Indonesia telah mendekarbonisasi ekonominya melalui program B35, yang merupakan kebijakan pencampuran bahan bakar nabati terbesar di dunia. Target penyaluran biodiesel pada tahun ini mencapai 13,15 juta kiloliter.
Sementara itu, President Airbus Asia-Pacific Anand Stanley mengatakan perusahaan penerbangan itu berkomitmen mengurangi konsumsi bahan bakar sebesar 80% dalam 50 tahun terakhir. "Kami juga berkomitmen menekan jejak karbon, tak hanya dari hasil pembakaran bahan bakar di udara namun juga termasuk seluruh siklus bahan bakar itu mulai dari produksinya," ujar Stanley, di Indonesia Sustainability Forum (ISF).

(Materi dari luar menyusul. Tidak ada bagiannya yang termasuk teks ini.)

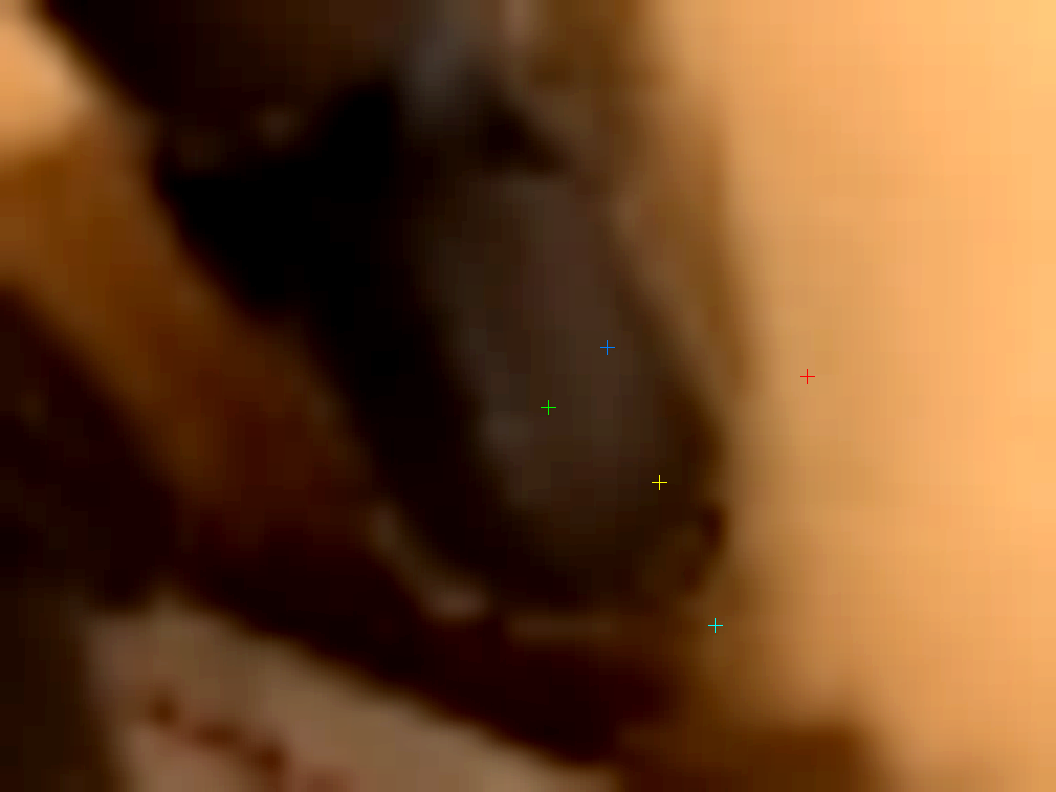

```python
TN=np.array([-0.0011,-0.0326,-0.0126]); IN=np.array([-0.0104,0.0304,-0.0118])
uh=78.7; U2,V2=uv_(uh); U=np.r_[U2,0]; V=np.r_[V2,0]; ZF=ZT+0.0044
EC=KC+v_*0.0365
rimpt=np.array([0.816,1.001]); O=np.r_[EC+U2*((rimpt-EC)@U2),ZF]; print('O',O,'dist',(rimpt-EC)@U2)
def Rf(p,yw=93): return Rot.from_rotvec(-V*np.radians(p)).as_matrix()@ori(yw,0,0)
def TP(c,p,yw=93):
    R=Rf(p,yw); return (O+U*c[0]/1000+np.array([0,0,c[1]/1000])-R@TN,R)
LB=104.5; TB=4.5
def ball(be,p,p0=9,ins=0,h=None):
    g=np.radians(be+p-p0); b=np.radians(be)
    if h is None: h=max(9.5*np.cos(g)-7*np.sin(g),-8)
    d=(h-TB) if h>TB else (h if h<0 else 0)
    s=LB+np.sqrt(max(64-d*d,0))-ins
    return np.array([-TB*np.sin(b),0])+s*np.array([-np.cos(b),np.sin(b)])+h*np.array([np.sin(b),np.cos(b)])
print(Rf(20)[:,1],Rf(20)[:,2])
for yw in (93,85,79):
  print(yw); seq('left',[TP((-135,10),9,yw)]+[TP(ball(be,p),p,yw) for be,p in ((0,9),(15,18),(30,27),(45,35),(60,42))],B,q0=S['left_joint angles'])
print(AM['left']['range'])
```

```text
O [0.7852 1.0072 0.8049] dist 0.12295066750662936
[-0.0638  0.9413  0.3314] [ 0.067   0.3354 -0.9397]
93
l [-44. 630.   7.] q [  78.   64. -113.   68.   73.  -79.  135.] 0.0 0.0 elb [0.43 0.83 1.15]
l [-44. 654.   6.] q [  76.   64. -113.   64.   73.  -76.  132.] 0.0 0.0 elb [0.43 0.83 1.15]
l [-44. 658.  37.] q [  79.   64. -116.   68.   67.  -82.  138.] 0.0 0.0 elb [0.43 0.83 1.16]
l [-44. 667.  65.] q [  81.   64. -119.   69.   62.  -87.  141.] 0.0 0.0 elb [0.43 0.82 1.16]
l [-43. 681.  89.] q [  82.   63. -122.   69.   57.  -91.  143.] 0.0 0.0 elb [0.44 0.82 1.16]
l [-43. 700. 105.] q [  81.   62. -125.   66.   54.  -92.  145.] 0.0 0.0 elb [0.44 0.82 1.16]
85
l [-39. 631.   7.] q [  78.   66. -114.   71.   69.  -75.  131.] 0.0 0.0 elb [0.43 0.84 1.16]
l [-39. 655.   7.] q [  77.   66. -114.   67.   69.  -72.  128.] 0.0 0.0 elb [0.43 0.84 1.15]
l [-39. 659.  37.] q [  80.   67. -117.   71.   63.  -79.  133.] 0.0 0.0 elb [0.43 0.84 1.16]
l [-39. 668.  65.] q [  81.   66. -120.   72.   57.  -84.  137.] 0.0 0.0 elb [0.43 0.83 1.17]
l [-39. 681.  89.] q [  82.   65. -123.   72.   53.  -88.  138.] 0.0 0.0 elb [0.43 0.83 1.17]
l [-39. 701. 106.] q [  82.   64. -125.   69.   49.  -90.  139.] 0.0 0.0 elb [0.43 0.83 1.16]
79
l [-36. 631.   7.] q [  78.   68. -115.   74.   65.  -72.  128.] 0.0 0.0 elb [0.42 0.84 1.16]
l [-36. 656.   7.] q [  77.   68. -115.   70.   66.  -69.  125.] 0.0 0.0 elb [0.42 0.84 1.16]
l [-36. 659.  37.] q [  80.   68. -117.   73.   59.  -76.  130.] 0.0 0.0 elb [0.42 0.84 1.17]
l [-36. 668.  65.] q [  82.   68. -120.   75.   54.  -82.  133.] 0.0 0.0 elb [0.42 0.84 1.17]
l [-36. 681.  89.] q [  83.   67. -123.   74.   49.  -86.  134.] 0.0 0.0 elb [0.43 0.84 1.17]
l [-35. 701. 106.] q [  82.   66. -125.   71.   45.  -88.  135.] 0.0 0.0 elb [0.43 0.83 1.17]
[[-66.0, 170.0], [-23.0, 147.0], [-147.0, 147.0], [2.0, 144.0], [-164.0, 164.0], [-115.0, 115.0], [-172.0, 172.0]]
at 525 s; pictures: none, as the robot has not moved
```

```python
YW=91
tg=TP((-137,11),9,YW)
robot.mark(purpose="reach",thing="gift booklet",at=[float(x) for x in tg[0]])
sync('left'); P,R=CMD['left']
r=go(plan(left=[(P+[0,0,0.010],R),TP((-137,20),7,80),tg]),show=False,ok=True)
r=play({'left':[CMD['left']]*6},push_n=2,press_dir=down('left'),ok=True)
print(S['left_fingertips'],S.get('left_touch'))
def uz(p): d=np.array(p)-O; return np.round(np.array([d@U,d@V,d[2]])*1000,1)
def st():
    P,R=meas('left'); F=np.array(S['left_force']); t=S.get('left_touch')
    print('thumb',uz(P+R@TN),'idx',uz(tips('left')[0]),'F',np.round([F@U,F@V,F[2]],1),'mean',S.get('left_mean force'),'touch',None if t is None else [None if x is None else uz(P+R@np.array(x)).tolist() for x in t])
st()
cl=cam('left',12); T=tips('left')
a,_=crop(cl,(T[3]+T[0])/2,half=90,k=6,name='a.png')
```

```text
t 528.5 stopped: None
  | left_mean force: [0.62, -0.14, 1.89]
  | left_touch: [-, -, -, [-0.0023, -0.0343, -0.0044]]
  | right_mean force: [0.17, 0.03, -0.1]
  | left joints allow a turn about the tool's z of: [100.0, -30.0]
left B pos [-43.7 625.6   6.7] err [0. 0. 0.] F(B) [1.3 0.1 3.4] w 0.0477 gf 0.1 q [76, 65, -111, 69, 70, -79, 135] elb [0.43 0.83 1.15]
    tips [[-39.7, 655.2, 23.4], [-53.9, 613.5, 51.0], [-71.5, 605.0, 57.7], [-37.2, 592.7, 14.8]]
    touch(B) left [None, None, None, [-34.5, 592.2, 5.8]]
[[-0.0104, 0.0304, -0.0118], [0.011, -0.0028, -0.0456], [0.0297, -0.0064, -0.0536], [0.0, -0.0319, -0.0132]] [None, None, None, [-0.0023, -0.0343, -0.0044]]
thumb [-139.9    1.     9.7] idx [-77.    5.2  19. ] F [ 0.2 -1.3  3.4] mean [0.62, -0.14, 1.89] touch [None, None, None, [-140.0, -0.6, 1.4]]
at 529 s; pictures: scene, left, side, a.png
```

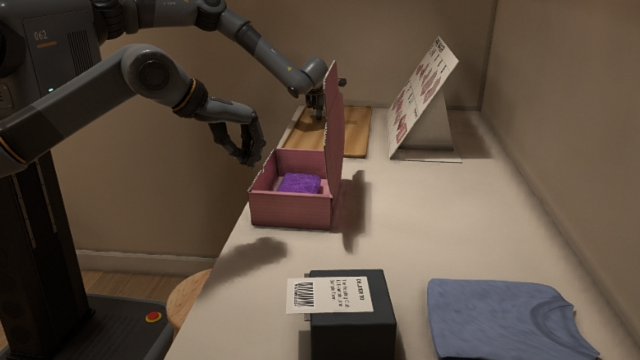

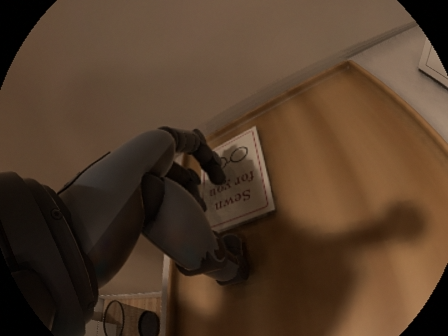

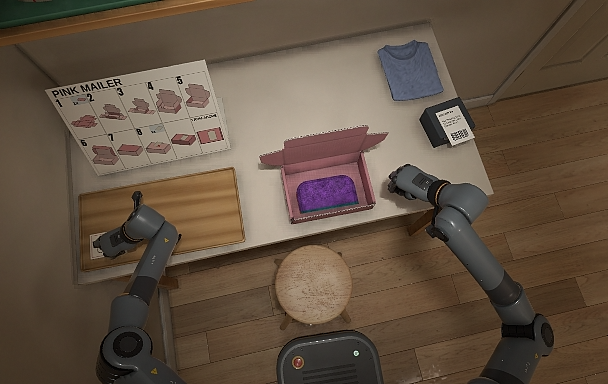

Airbus dan perusahaan penerbangan lain menghadapi tantangan dalam mewujudkan penerbangan ramah lingkungan mengingat suplai bahan bakar penerbangan ramah lingkungan masih sangat minim. "Pada 2030 kami berharap seluruh penerbangan dapat 100% menggunakan bahan bakar ramah lingkungan," kata Stanley.
Pesawat generasi terbaru Airbus sudah menggunakan 50% sustainable aviation fuels (SAF) dan 50% bahan bakar konvensional. Airbus juga tengah mengembangkan pesawat yang bisa menggunakan bahan bakar hidrogen maupun bahan bakar sintetis.